Потом вооружили Аль-Исса кривым кинжалом и на площадь выпустили голодного, разъяренного бенгальского тигра.

Аль-Исса на глазах всего народа, истерзанный страшными когтями, обливаясь кровью, перерезал горло свирепому хищнику и наступил ногой на его труп…

Наконец толпа расступилась, и Аль-Исса подвели злого варварийского жеребца. Дикий, черный, с пламенными ноздрями, он еще никогда не носил на своей спине оскорбительного бремени. Шестеро конюхов едва удерживали его. Он злобно визжал, водил вокруг огненными глазами и дрожал своей атласной кожей.

Аль-Исса спокойно подошел к нему и взялся за холку. Конюхи разбежались. Народ в ужасе и смятении бросился в стороны… В один миг Аль-Исса уже сидел на коне. Сначала гордое животное только тряслось от злобы и оскорбления… Через минуту конь и всадник скрылись из глаз народа.

Прошел целый час томительного ожидания, когда, наконец, вдали показался Аль-Исса на взмыленном и покрытом пылью коне. Варварийский жеребец шатался от усталости, но был послушен Аль-Исса, как ручная овечка.

Испытания Аль-Исса кончились.

В полночь его, одетого в драгоценные одежды, умащенного ароматами Востока, отвели в храм и оставили одного. Он слышал на улицах рев народа, все более и более приближающийся к храму. Это богиня объезжала город на своей колеснице, запряженной белыми слонами.

Потом в храм вошли два верховных жреца — столетние старцы с волосами белыми, как снег. Жрецы опустились перед Аль-Исса на колени, облобызали его ноги и потом, взявши за руки, повели в святилище. Там среди фантастической восточной роскоши возвышалось золотое ложе… Курильницы благоухали ароматами Аравии и Персии… причудливые фонари лили волшебный свет… в золотых клетках качались пестрые священные птицы, шелковые ткани тяжелыми складками одевали стены…

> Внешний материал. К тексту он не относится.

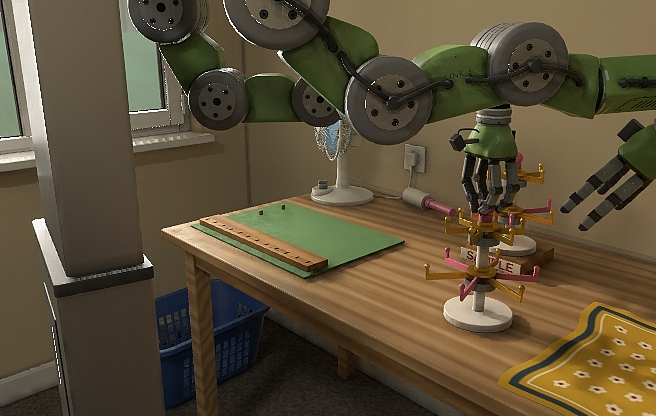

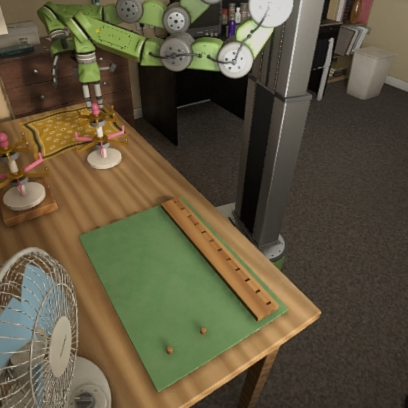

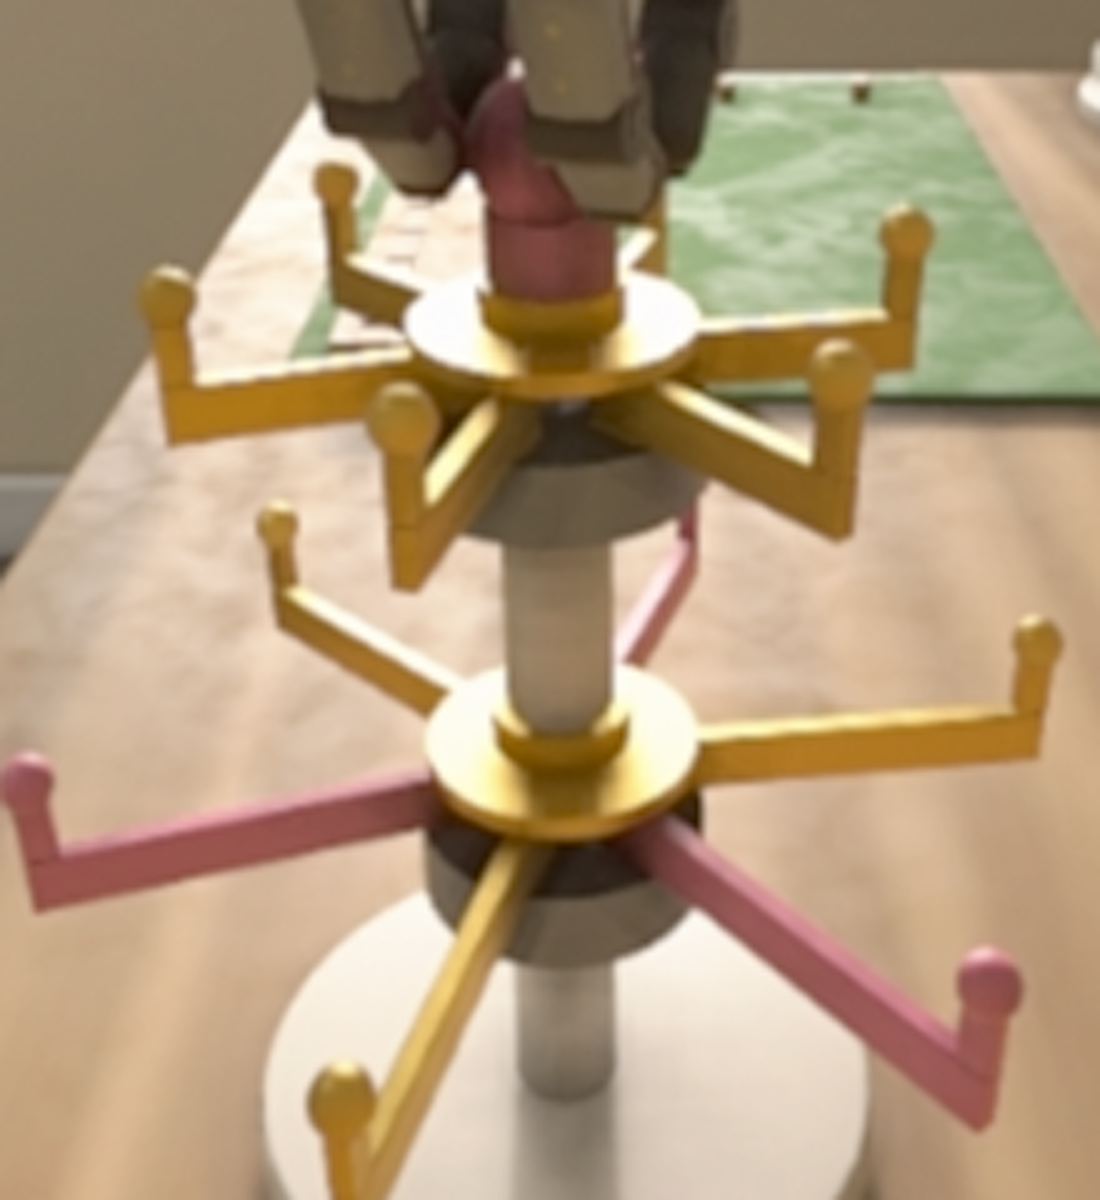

Жрецы безмолвно удалились, закрыв лица руками. Аль-Исса ожидало блаженство и через двенадцать часов — мучительная смерть.

Где-то далеко за стеной раздалось нежное и сладостное пение женского хора. Массивные двери слоновой кости распахнулись… и медленно вошла сама богиня смерти в длинных белых одеждах, окутанная покрывалом.

Аль-Исса кинулся к ней, дрожащими руками распахнул легкую ткань, закрывавшую лицо, и окаменел от ужаса и изумления…

Перед ним стояла дряхлая старуха, сморщенная, беззубая, со слезящимися глазами и потухшим взором.